自宅があるうるま市から那覇まで通う1時間半のバスの中から、いろいろな風景が見えるという。路上から基地も見える、観光地も見える、そして車内には県民投票の広告も見える。そんな日常の延長に彼女の思いもある。

投票に行くという。言いたくなければ言わなくていい、と前置きして何に投じるか聞いた。数秒の沈黙のあと「うん......。誰かと討論するわけじゃないですからね」と自分を納得させるようにつぶやき、こう続けた。「今回は反対に入れるつもりです」と。

県民投票までの道のり

宮里が直木賞フィーバーに直面していたのと同時期に県民投票の全県実施を求めてハンガーストライキを決行していた元山仁士郎(27)もまた、この島の「複雑」さを生きる1人だ。

「辺野古」県民投票の会代表である元山の行動は県外でも大きく報じられ、反響を呼んだ。私たちの取材の前夜には、那覇市内でウーマンラッシュアワーの村本大輔、社会学者の宮台真司ら著名人とのトークイベントに登壇していた。このインタビューの前にも、別のメディアから取材を受けていた。

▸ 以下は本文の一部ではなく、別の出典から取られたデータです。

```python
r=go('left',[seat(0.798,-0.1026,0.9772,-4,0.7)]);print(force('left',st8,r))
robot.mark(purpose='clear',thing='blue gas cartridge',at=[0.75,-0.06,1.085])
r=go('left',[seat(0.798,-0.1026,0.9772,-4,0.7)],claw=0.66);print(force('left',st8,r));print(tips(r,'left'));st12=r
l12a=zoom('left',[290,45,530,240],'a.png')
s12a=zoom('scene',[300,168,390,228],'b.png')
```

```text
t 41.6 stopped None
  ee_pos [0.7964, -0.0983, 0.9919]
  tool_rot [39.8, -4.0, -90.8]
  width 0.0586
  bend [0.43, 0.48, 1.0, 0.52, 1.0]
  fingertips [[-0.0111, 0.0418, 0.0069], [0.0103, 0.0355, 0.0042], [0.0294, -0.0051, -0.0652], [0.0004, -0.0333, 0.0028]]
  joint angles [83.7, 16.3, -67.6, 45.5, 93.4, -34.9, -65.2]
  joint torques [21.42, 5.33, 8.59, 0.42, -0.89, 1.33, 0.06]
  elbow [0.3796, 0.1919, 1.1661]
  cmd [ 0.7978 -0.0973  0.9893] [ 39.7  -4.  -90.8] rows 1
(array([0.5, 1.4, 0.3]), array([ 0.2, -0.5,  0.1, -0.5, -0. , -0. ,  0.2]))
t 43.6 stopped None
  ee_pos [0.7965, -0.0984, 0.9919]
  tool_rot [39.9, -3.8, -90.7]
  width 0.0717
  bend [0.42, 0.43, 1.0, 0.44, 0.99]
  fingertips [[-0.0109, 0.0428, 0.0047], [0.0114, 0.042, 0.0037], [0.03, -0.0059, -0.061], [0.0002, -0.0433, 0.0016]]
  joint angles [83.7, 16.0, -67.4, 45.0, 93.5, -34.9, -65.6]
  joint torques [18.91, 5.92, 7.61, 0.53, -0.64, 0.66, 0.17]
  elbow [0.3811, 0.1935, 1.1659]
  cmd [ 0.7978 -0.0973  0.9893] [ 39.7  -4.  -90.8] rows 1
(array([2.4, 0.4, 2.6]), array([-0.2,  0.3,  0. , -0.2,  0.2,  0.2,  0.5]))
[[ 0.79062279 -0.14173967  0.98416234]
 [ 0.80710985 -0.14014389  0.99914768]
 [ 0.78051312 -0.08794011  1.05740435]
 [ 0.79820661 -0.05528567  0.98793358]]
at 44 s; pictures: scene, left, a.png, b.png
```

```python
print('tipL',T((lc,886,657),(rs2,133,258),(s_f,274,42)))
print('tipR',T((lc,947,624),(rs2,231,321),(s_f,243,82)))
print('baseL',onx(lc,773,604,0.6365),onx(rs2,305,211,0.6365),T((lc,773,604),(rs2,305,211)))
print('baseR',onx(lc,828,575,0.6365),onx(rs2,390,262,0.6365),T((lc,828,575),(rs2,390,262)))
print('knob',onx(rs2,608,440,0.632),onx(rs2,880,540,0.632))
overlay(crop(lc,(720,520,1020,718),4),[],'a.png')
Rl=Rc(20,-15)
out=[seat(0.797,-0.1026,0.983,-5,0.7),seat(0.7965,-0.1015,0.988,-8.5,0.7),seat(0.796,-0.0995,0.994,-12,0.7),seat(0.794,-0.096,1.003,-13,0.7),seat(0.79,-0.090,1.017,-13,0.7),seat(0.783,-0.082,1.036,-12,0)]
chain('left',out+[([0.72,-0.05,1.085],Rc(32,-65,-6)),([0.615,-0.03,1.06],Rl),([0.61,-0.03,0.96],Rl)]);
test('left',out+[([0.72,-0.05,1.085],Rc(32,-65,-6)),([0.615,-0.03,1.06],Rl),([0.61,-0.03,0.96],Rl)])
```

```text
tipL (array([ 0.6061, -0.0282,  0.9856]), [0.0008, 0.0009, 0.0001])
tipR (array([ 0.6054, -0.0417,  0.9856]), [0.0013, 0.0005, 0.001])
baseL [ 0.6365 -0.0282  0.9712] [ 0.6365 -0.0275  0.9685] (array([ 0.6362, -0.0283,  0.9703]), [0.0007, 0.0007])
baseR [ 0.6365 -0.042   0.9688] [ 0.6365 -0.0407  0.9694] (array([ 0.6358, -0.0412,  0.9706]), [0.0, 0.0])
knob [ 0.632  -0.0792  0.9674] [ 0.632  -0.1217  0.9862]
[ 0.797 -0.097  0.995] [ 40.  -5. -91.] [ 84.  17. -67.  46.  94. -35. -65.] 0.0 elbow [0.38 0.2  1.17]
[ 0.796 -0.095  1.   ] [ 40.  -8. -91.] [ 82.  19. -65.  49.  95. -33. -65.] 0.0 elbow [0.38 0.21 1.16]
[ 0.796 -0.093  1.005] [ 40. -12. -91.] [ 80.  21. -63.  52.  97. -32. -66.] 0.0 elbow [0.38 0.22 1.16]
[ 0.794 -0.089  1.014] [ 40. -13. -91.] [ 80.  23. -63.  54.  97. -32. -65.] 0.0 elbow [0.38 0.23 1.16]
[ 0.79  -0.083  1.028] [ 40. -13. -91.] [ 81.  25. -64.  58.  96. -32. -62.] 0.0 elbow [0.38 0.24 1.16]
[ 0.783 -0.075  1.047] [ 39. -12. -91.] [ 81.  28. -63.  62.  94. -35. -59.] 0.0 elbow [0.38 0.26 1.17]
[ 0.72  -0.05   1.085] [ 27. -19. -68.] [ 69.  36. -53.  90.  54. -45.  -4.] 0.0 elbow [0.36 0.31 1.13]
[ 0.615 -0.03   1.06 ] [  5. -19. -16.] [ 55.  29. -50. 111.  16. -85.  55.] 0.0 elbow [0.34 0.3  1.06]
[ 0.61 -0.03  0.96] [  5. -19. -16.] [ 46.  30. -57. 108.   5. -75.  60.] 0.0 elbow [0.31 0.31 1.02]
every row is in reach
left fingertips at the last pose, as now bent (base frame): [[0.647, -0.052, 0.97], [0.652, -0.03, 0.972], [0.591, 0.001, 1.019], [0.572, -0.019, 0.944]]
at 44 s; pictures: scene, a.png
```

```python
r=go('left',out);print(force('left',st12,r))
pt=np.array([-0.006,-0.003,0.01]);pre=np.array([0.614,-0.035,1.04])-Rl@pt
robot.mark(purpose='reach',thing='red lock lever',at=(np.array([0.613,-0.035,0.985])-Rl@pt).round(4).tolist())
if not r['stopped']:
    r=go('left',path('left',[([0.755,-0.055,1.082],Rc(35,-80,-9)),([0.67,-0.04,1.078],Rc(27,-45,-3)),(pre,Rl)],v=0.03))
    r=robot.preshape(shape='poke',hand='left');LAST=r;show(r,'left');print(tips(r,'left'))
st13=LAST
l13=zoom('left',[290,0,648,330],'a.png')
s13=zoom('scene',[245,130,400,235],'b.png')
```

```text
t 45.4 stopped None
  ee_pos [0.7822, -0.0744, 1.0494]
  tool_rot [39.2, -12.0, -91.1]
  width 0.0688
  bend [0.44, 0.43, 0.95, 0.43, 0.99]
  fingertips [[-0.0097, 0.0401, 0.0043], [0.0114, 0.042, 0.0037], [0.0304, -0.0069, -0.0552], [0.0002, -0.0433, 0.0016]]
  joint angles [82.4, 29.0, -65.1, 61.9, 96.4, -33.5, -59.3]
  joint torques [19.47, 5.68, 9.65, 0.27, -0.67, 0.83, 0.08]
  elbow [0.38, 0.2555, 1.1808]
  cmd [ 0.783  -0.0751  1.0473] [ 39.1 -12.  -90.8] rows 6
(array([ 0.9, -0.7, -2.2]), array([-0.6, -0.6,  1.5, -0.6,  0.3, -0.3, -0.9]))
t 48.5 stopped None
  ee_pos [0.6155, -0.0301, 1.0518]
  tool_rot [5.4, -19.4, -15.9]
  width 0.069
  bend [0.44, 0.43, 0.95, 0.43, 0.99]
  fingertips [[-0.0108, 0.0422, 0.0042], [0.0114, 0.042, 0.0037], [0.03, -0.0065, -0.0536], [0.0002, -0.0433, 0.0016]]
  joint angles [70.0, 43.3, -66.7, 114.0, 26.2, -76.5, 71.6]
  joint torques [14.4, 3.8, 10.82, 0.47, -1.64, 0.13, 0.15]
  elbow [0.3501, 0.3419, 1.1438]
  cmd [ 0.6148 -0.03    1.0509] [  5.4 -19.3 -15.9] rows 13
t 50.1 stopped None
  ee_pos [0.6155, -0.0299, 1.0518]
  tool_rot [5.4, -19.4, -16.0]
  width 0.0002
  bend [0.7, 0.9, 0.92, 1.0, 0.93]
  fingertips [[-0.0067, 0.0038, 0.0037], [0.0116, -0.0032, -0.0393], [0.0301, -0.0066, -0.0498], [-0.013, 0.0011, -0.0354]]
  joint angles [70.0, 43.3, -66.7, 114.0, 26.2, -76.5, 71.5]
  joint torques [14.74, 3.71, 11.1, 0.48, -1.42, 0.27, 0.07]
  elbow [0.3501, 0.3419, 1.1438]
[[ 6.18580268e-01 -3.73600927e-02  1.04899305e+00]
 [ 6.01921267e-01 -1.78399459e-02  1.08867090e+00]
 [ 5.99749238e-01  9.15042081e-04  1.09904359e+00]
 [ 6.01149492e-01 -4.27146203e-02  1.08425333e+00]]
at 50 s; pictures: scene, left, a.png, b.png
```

辺野古の海の埋め立て工事を県民投票まで停止するようホワイトハウスに求める署名をタレントのローラが呼び掛けるなど、昨年末から「沖縄の基地問題」について東京でも一時期報道が盛り上がっていた。元山の抗議もこうした文脈の中で注目されていた。そこに投影される像は「沖縄の若きオピニオンリーダー」だ。

そんな彼が、どうして「複雑」さを生きているのか。

グループの事務所は沖縄を縦断する基幹道路、国道58号線沿線にある。事務所にあふれていたのは、カンパ物資だった。27歳にもかかわらず、ある意味で古典的な抗議であるハンストを試みた元山に対して、県内外の各地から送られてきたものだ。貼るタイプのカイロはダンボール箱からあふれ、塩は別の棚に並んでいる。

事務用の机の上には、刷り上がったばかりのポスターがあった。シンプルに「県民投票 224」「投票に行こう」と書いてある。元山は「県民投票は賛成のため、反対のためではなく、意思を示すもの。自分たちの世代が話したり、考えたりするきっかけにしたかった」と言う。

彼はかつて活動を共にしていたSEALDs――社会運動をリードした学生団体――に通じる言い方で現状を解説する。それは「公式」の声だ。

元山にはもう1つ「元山先生の息子」という顔がある。基地がある宜野湾市で育ち、普天間高校時代は野球部主将。両親は既に離婚し、母親と暮らしているが、父親と会うこともある。その父というのが、沖縄女子短期大学で教鞭を執り、保守系の考えを公言する元山和仁なのだ。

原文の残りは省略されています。